ソ連邦の衰退を誰よりもうまく捉えた米国の写真家

歴史
ニコライ・シェフチェンコ
 写真家ピーター・ターンリーのコレクションは、ソ連時代の最後と新生ロシアの誕生の本質を映し出している。

 ソ連邦は1980年代の終わりに終焉を迎えていた。まだ崩壊していなかったが、その政治体制と経済システムは綻び始めていた。生活品や食料品が不足し、全体的な貧困がソ連の構成国全体に広まっていた。

 経済問題は人間の状態に重くのしかかり、人々は新たな現実社会において生き抜くための方法を模索せねばならなかった。しかし、それでも子どもたちは学び、遊び、学生たちはパーティを開き・・・、つまり概して人々は、それまでとは違う方法ではありながらも、現実を受け入れ、生活を続けていたのである。

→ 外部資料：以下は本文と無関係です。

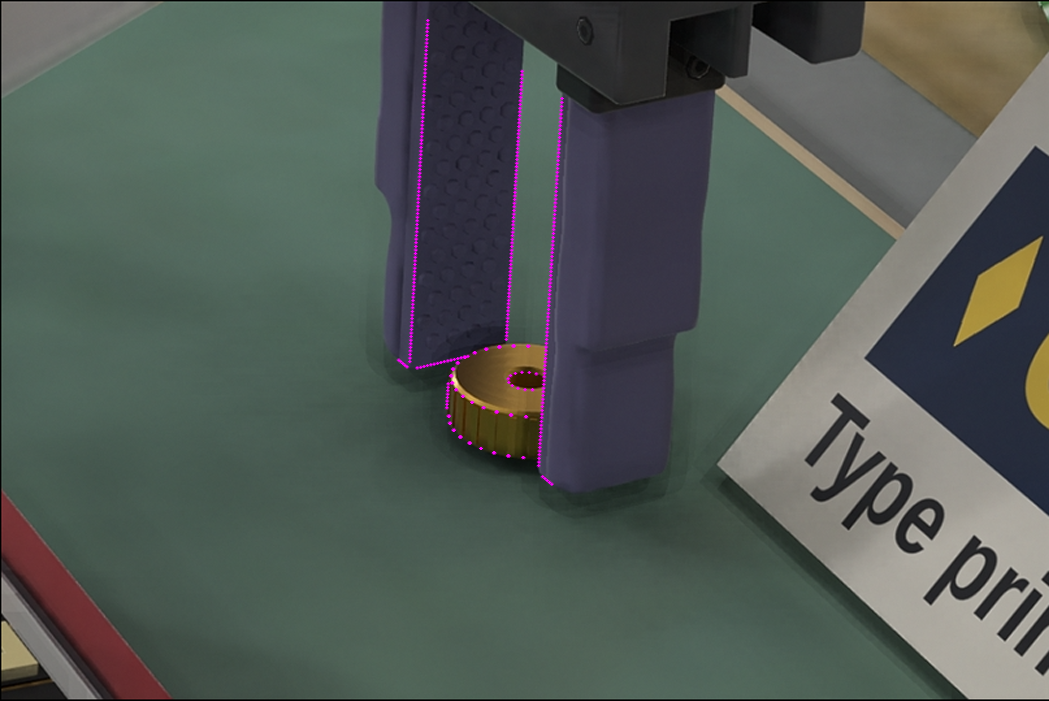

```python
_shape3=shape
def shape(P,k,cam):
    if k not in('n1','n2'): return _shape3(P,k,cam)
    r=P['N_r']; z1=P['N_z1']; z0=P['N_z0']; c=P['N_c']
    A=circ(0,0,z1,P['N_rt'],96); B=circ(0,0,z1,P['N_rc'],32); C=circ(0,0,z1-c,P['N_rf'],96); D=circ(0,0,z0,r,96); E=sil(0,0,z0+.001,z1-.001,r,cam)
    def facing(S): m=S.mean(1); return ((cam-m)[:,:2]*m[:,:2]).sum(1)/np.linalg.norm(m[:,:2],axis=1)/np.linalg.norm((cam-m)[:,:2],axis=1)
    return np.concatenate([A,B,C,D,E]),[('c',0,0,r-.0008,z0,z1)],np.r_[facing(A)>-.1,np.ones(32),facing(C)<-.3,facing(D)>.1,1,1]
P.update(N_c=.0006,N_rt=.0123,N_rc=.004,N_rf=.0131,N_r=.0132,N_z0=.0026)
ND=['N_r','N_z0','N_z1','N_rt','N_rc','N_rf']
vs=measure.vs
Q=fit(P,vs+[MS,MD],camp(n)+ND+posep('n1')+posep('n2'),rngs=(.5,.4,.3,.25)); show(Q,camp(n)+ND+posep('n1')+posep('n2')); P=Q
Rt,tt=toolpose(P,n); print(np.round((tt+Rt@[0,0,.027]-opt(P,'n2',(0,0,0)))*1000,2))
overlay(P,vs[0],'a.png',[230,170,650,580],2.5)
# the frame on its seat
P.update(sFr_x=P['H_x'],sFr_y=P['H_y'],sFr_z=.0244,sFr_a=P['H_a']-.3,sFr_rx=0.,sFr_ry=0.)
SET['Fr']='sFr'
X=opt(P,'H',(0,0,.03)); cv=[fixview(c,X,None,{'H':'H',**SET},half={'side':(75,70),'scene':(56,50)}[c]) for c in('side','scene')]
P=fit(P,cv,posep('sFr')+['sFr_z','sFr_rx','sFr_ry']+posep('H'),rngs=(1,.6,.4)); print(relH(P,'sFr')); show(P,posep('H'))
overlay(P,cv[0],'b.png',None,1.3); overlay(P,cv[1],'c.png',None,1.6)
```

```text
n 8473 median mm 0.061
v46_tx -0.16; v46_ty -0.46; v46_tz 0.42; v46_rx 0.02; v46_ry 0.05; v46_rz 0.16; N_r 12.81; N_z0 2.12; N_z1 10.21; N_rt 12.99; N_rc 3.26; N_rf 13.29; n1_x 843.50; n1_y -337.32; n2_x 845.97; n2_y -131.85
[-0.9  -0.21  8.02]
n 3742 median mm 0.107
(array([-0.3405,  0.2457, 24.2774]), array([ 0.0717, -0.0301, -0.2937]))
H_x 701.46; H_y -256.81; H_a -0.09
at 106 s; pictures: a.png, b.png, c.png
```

 有名な米国の写真家、ピーター・ターンリーは、避けられない最期に近づきつつある、滅びゆくソ連文明の本質的な部分をカメラに捉えた。

 「人間の状態の現実」を記録する写真家として知られたターンリーは、何年にもわたり、地球上の歴史的な瞬間を撮影した。ターンリーは、1991年の湾岸戦争やバルカン半島、チェチェン、ソマリア、アフガニスタン、ルワンダ、南アフリカなど多くの戦争の目撃者となった。

 ニュースで扱われる地政学的な問題の他に、ターンリーは、ストリート写真でも有名であった。衰退しつつあったソ連という大国の生活を映したユニークな写真は、 その時代のオーラを感じさせる。

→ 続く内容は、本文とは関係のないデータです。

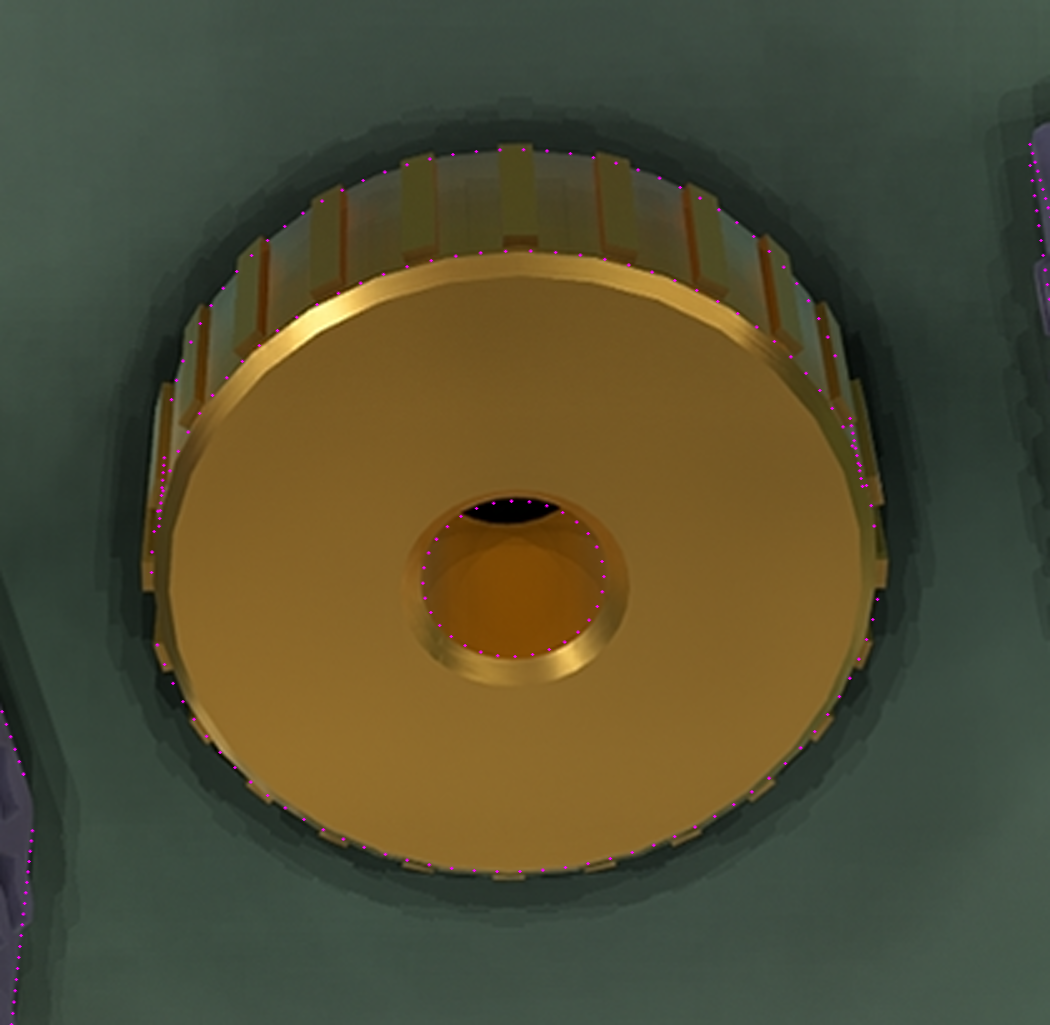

 ターンリーの作品の中には、ソ連の生の生活を映したものもある。たとえばこれは、なんとか生活していくために、鶏の足を売る高齢女性を映した写真である。

 ターンリーがソ連で撮影した写真のほとんどは、国を大きく変えようとする歴史的な出来事に襲われていても、自分たちの人生を生きた庶民の日常を映し取ったものである。